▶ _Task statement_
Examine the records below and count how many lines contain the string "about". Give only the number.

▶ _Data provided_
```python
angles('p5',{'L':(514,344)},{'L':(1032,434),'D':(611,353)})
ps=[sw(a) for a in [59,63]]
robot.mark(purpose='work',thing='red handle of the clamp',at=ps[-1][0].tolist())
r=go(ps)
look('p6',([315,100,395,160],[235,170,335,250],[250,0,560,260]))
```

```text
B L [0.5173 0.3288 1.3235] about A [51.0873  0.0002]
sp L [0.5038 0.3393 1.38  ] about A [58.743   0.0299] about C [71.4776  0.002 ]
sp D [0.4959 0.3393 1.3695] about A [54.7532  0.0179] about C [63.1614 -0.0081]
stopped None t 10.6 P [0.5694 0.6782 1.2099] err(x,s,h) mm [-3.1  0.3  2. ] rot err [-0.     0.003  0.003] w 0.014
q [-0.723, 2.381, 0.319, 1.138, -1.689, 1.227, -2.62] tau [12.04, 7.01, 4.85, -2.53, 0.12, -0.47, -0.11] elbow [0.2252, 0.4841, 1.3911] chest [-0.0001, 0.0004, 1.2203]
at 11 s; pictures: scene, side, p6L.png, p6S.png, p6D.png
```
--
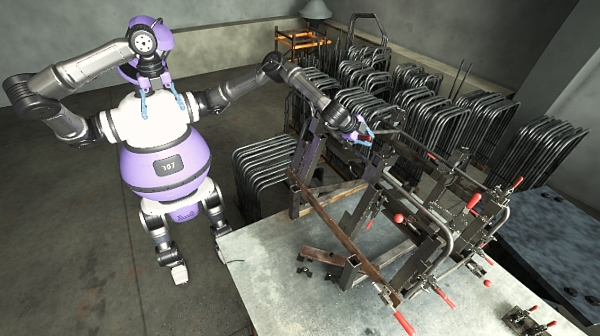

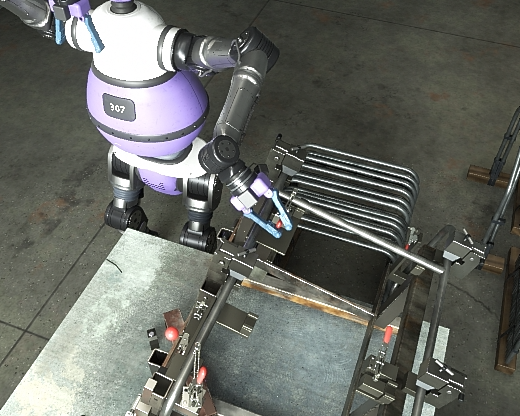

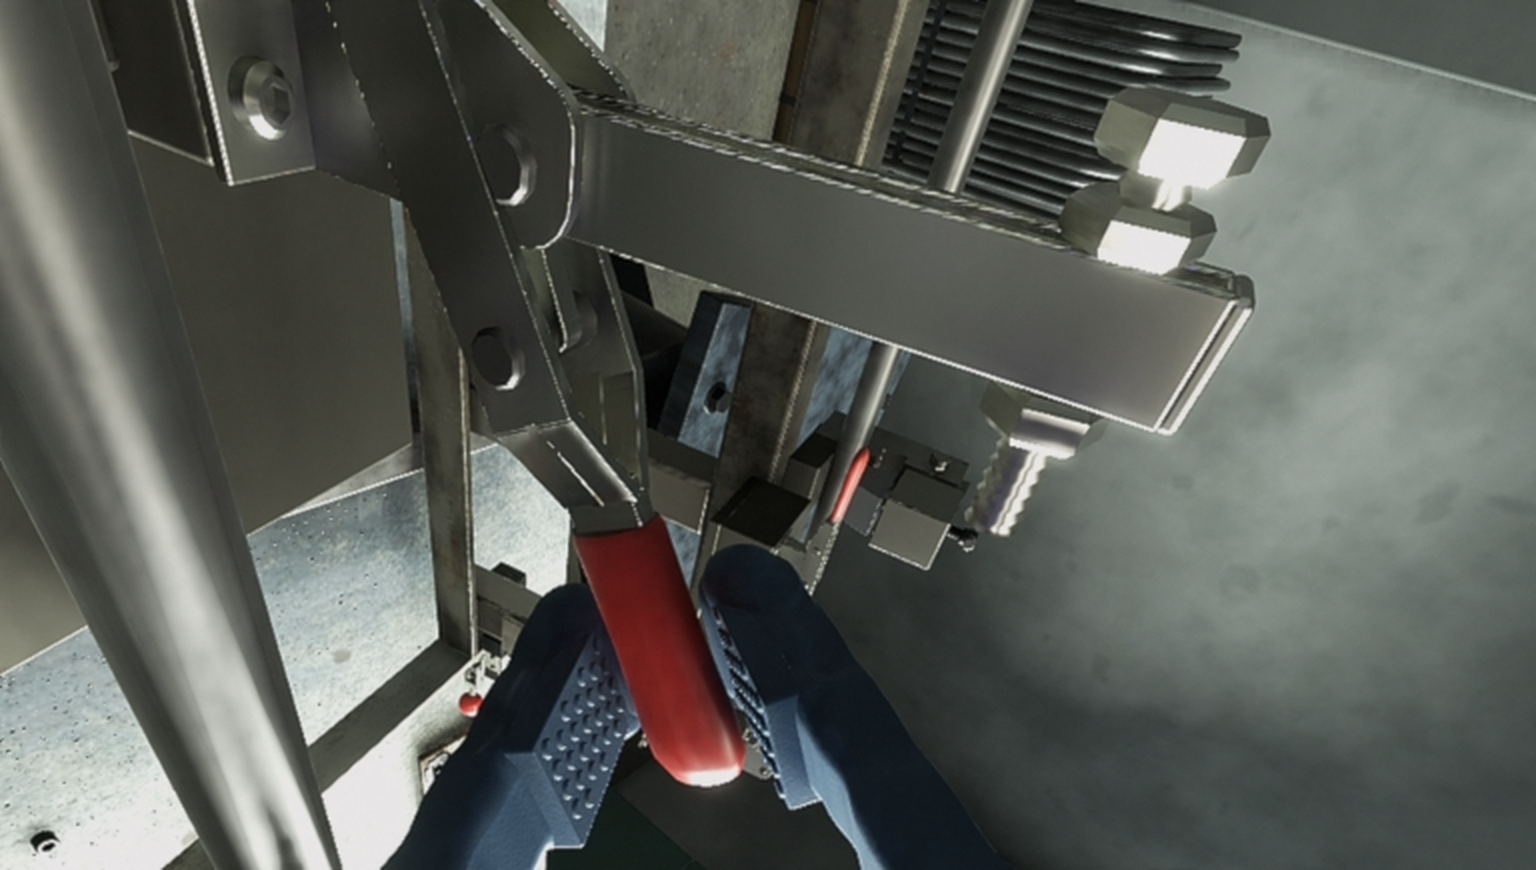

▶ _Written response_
3